Ce qui est intéressant c’est que le 1er mois de l’année, Samonios qui débute par la fête du Samain et correspond à notre mois de novembre est bien indiqué sur ce calendrier en langue celtique qui date pourtant de la période d’occupation romaine. Cela confirme que les druides celtes ont des connaissances en astronomie bien antérieures à la conquête des Gaules.
Les rituels
Comme nous l’avons vu, la fête de Samain dure une semaine et englobe le jour de pleine lune du mois de novembre.
Cette période est considérée comme une parenthèse entre deux années et surtout entre la clarté et l’obscurité. Après la fête, les activités tant agricoles que guerrières sont suspendues. Différents rites sont observés, notamment la renaissance du feu. Tous les feux du village sont éteints à la tombée du jour et c’est le druide qui est chargé de rallumer un nouveau feu en utilisant du bois de chêne sacré. Chaque villageois reçoit alors quelques braises afin de rallumer son propre foyer.
Les festivités se terminent par des festins.
Petit à petit, la fête de Samain est tombée dans l’oubli dans la plus grande partie de la France. Il faut cependant noter que la Bretagne, la plus celtique des régions françaises, a conservé l’habitude de laisser un peu de nourriture sur les tables et de raviver le feu avant d’aller dormir le soir du 31 octobre. Les Bretons souhaitent ainsi honorer leurs morts dont les âmes reviennent sur terre dans la nuit précédant la Toussaint.
Cette coutume qui a survécu jusqu’à la fin du 19ème siècle est certainement un héritage de la fête gauloise.
Halloween
Comme la plupart des fêtes d’origine païenne, le Samain a bénéficié d’une « christianisation ». Dans la première moitié du 9ème siècle, le pape Grégoire IV déplace officiellement la date de la Toussaint du 13 mai au 1er novembre. Les deux fêtes sont assimilées l’une à l’autre. De plus, au siècle suivant, une fête est célébrée en l’honneur des défunts, le lendemain de la Toussaint, soit le 2 novembre. Il est difficile de ne pas associer cette commémoration à la fête du Samain qui permet aux défunts de communique avec les vivants.
Si la Toussaint et le Jour des Morts ont persisté au fil des siècles pour arriver jusqu’à nous, le Samain a peu à peu disparu de nos régions.
Il n’en est cependant pas de même en Irlande, un pays où la culture celte reste vivace.
Lorsque les Irlandais fuyant la Grande Famine qui ravage leur pays de 1845 à 1852, ils émigrent notamment vers les États-Unis et emportent leur culture et leurs coutumes dans leurs bagages.
C’est ainsi que prend naissance la fête d’Halloween dans le « Nouveau Monde ».

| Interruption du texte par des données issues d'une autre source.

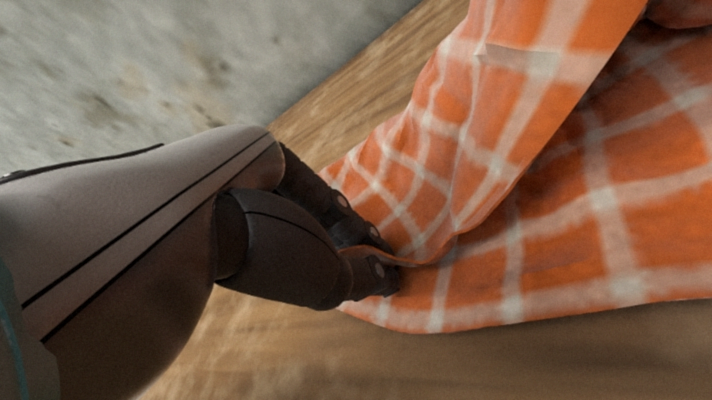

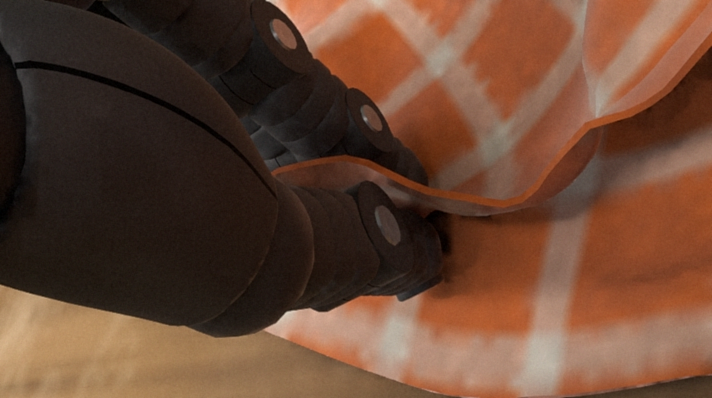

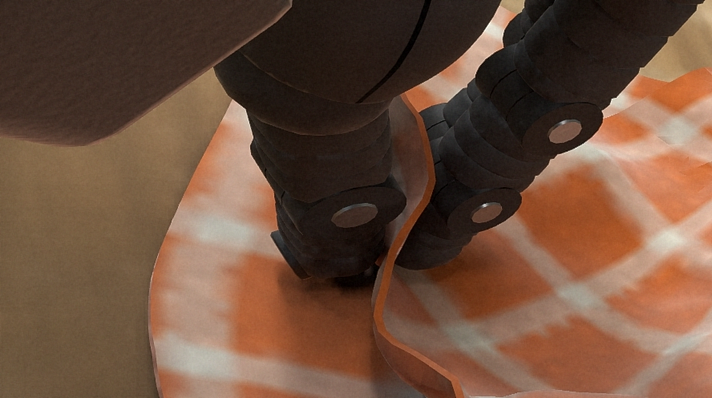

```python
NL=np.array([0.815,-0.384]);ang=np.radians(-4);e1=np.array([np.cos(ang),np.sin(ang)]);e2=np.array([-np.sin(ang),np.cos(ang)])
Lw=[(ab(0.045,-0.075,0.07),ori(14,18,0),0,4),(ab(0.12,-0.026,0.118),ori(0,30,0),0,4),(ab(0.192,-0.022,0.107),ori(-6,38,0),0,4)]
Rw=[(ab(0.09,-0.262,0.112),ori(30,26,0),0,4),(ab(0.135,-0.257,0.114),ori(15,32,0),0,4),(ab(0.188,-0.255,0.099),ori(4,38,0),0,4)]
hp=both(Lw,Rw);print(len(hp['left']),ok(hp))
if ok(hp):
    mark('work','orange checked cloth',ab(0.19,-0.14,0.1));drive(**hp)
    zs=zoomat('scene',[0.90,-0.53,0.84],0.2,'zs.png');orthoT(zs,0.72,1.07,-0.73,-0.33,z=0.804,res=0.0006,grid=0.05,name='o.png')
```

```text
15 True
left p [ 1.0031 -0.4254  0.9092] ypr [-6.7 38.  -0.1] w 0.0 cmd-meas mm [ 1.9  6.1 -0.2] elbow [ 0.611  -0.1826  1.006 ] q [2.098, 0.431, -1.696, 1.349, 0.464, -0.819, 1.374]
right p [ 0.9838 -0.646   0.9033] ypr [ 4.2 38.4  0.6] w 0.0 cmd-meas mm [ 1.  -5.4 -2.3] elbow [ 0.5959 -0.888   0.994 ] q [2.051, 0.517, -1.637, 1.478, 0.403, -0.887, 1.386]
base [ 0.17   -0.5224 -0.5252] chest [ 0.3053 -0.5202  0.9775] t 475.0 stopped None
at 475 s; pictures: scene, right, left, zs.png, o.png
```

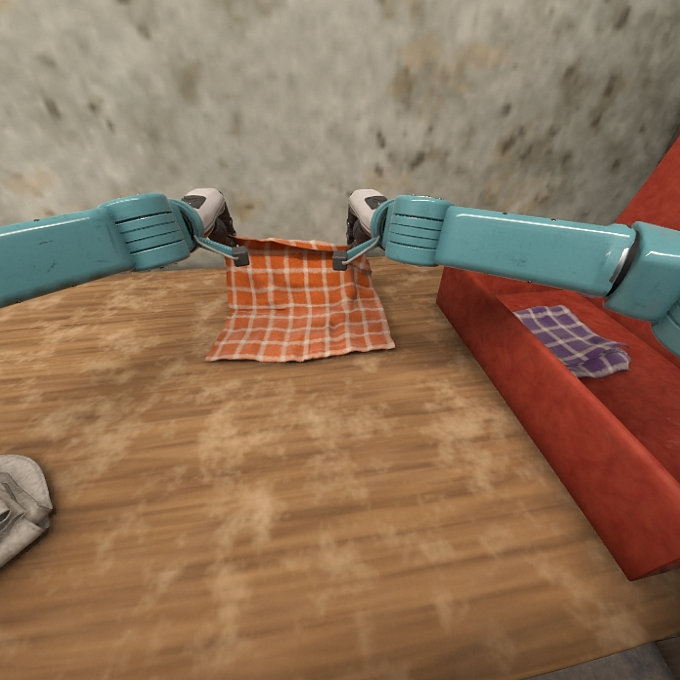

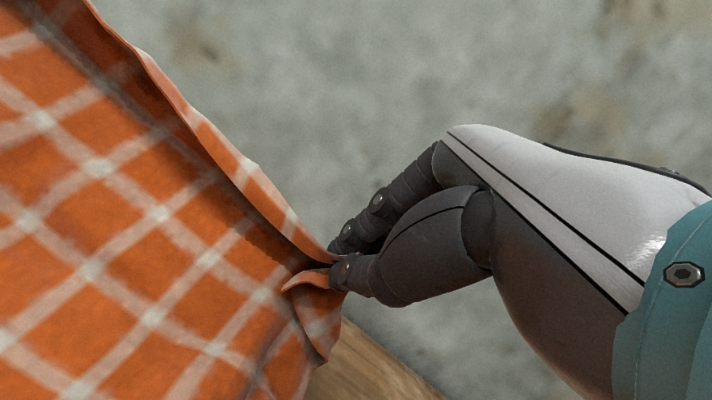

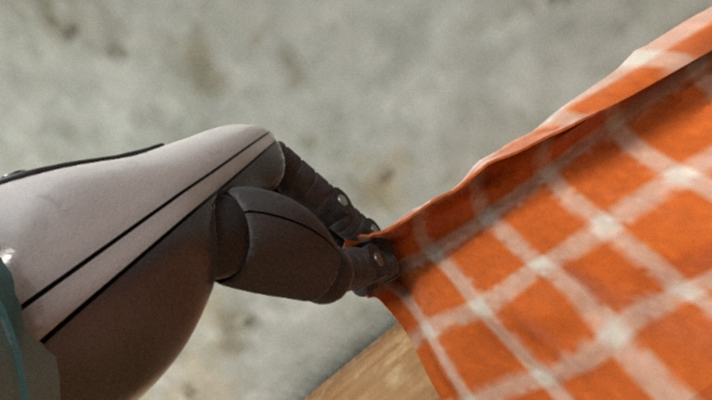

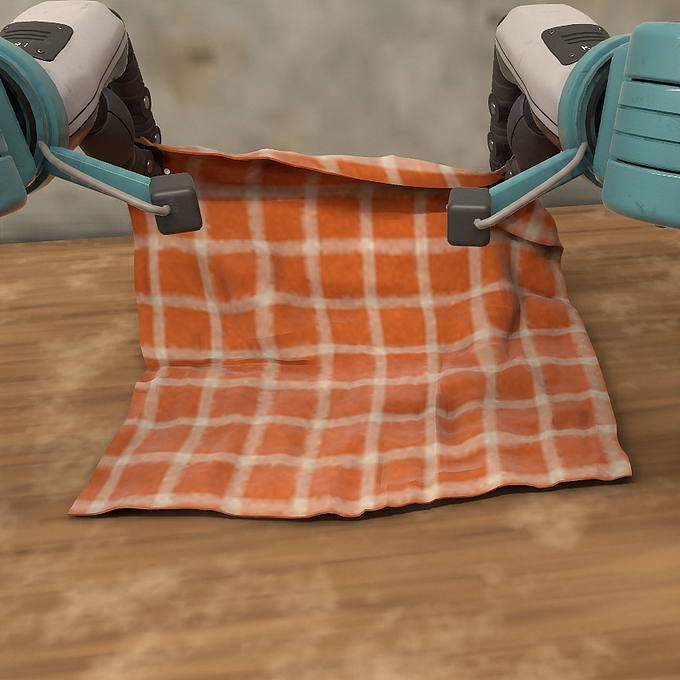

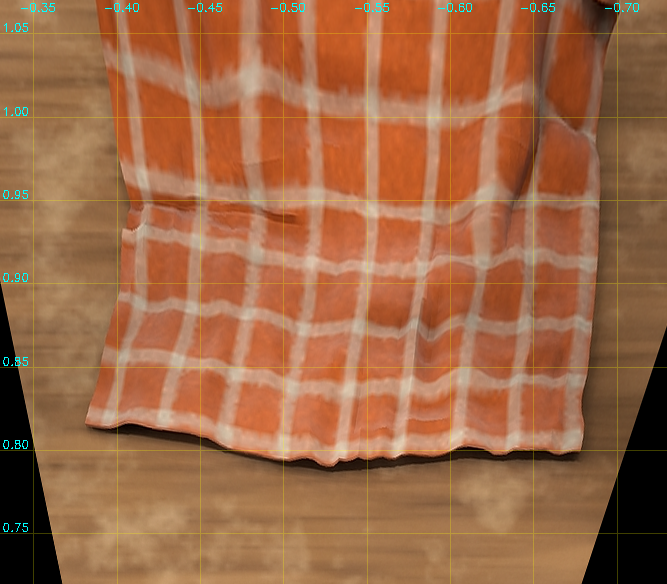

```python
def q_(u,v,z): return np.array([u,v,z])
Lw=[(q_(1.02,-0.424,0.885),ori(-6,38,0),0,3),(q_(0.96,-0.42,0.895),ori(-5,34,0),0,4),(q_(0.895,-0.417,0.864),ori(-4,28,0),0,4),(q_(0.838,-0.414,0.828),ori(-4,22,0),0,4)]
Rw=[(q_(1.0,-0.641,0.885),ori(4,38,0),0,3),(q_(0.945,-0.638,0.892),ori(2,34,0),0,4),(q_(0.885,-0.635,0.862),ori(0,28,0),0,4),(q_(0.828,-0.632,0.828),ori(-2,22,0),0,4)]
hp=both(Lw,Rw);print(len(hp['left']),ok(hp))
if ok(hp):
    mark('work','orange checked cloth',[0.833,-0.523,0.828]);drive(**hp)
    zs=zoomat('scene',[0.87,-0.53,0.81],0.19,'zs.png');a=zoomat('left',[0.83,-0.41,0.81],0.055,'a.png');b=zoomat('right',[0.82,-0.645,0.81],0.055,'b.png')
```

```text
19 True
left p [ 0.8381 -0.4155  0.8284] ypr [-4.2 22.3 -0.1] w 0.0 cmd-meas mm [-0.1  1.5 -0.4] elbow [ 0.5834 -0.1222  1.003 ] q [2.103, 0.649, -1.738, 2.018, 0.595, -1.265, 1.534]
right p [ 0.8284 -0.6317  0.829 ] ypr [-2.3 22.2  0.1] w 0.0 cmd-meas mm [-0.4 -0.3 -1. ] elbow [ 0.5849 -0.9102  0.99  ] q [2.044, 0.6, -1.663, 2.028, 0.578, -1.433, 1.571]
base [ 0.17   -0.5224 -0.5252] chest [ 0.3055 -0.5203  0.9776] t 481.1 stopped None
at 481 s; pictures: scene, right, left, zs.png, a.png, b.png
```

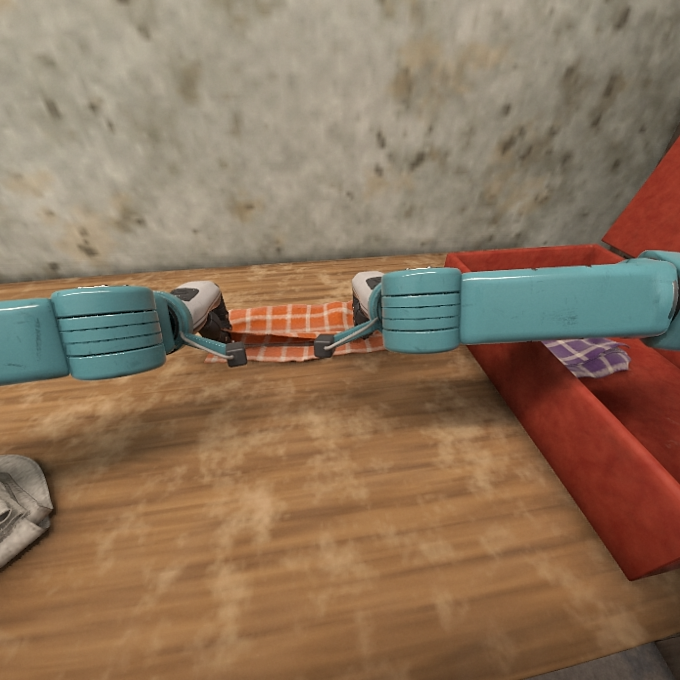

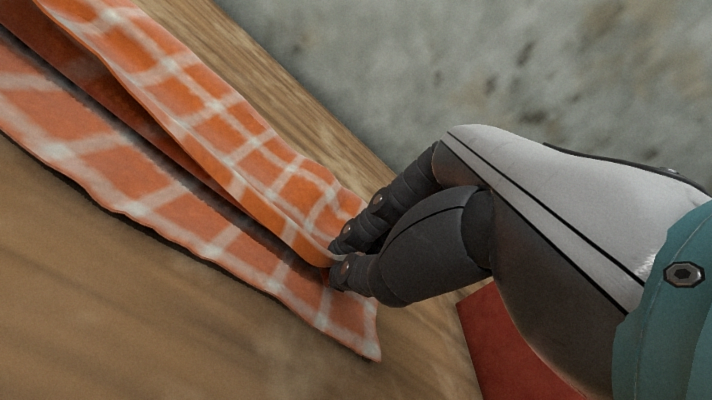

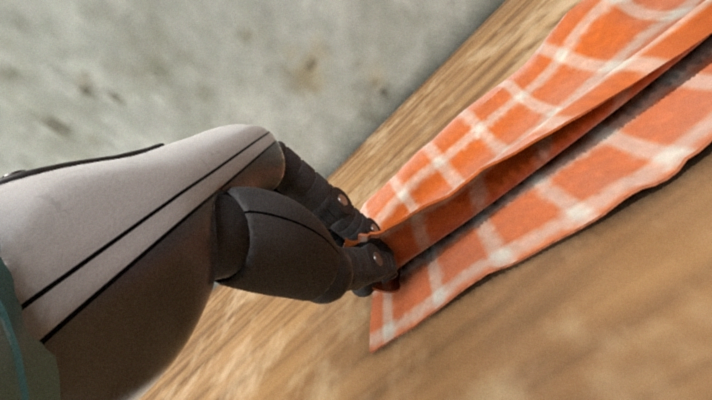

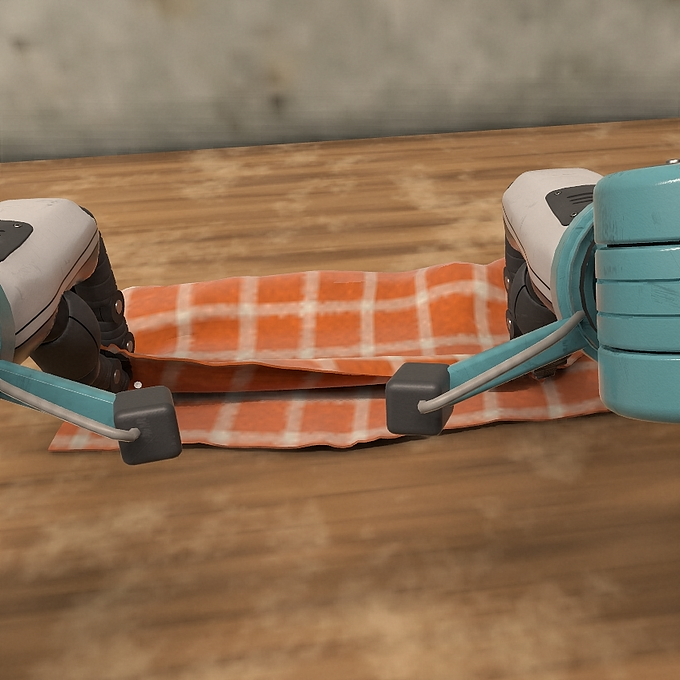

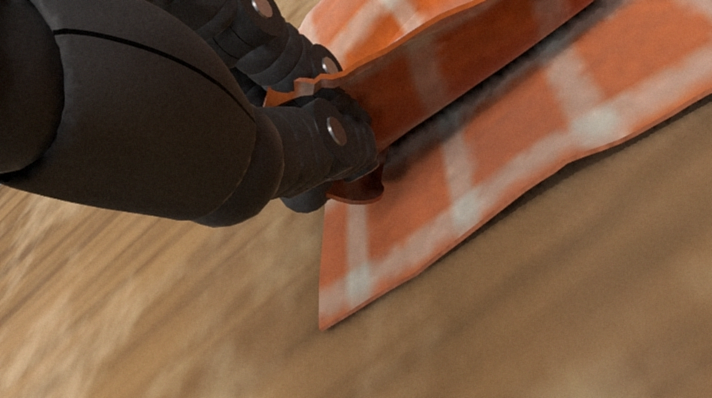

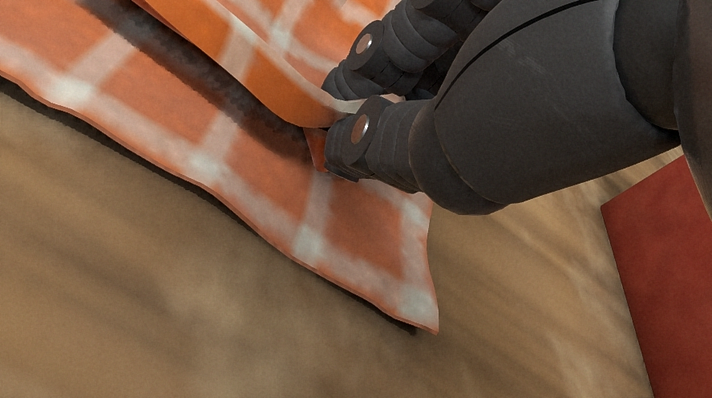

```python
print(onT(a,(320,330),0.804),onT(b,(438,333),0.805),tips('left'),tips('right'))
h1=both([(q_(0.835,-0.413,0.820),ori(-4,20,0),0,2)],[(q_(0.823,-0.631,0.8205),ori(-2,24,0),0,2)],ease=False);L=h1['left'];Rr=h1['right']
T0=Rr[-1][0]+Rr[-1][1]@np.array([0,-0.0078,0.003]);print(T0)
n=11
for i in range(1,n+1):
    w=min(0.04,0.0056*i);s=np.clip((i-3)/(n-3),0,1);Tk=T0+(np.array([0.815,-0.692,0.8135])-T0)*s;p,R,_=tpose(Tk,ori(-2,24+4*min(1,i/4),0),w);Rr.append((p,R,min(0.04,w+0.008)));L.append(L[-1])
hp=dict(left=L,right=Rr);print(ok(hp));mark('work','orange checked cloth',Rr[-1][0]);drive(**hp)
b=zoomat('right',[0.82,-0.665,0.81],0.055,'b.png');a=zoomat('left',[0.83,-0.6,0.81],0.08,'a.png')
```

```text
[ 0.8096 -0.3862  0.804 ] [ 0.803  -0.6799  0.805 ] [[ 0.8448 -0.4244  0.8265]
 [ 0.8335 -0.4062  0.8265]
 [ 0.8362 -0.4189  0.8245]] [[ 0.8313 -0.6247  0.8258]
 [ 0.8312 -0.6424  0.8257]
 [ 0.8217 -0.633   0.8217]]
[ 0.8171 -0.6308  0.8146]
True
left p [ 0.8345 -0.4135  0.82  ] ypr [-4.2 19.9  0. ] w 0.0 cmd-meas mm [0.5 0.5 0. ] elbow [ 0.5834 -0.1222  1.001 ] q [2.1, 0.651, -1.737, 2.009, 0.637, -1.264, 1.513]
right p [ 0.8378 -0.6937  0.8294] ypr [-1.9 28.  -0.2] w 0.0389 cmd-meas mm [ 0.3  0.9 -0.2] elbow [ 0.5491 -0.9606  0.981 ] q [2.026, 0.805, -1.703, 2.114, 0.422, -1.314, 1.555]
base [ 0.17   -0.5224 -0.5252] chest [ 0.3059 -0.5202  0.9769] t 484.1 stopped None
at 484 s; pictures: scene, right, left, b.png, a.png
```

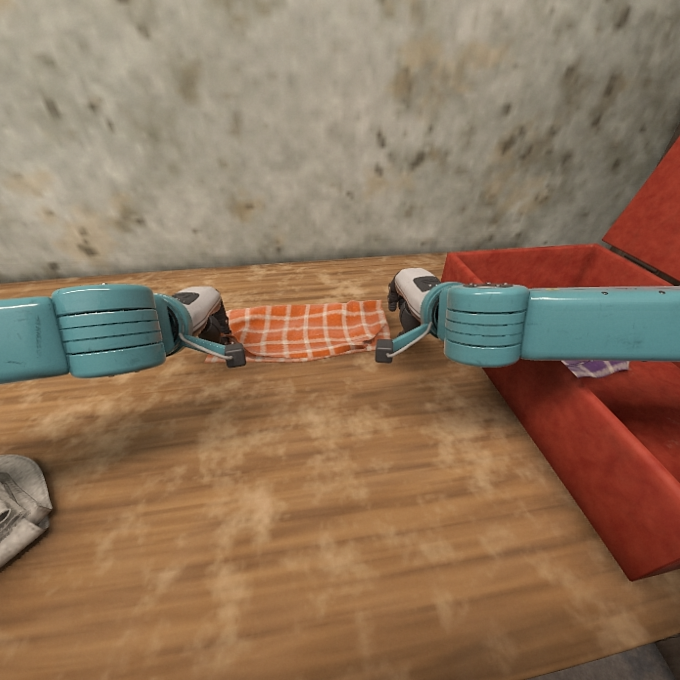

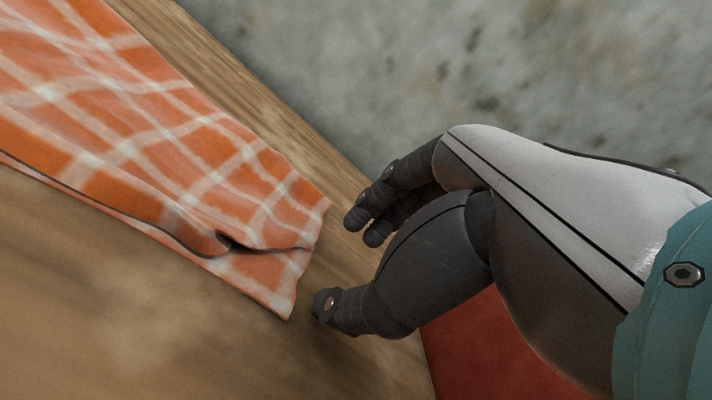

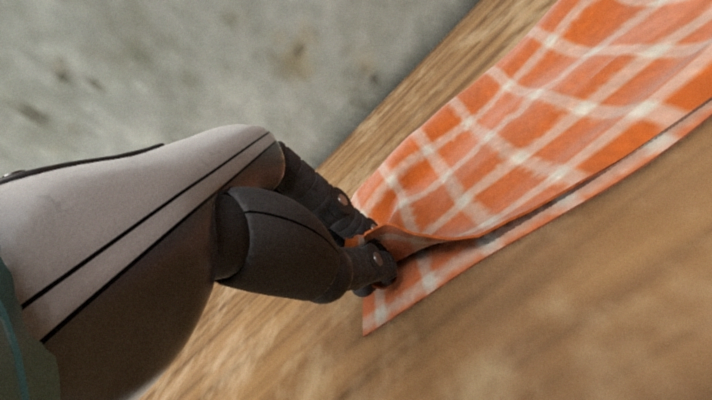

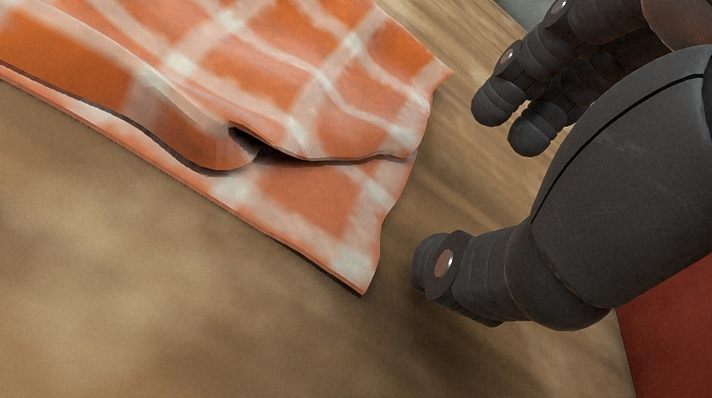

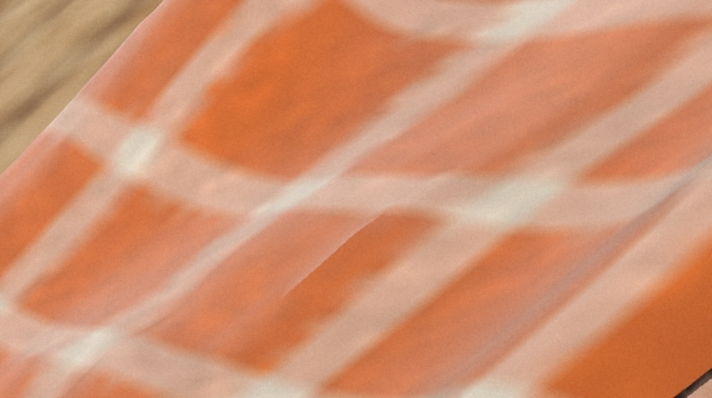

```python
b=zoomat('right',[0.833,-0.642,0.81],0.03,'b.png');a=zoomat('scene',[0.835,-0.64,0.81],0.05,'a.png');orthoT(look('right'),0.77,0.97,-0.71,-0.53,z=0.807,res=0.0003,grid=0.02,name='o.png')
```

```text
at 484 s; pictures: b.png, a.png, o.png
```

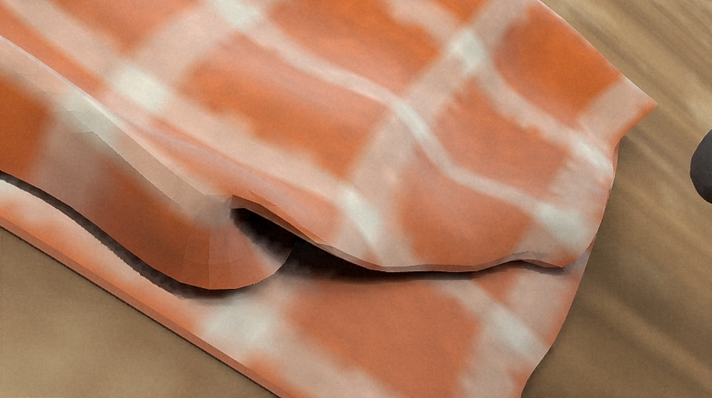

Bien des années plus tard, elle fait son grand retour en Europe ce qui explique que beaucoup de personnes pensent que Halloween est une fête américaine alors qu’elle a pris naissance, il y a bien longtemps, en Europe.
De nos jours, les enfants déguisés en squelettes, sorcières ou citrouilles se rassemblent dans la soirée du 31 octobre et vont de maison en maison pour réclamer quelques friandises … sous la surveillance de leurs parents, bien entendu. Si les personnes refusent, ils les menacent de leur jeter un sort !
La fête d’Halloween est largement « exploitée » par les commerçants qui profitent de cette occasion pour vendre non seulement les bonbons mais également des décorations effrayantes et des déguisements.
Côté cuisine, l’imagination est sans limite pour proposer des mets étranges, doigts de sorcières, soupe aux yeux ou petits biscuits en forme de fantômes.
L’ingrédient phare de cette période est bien entendu le potiron qui se décline en une multitude de versions, du potage au dessert.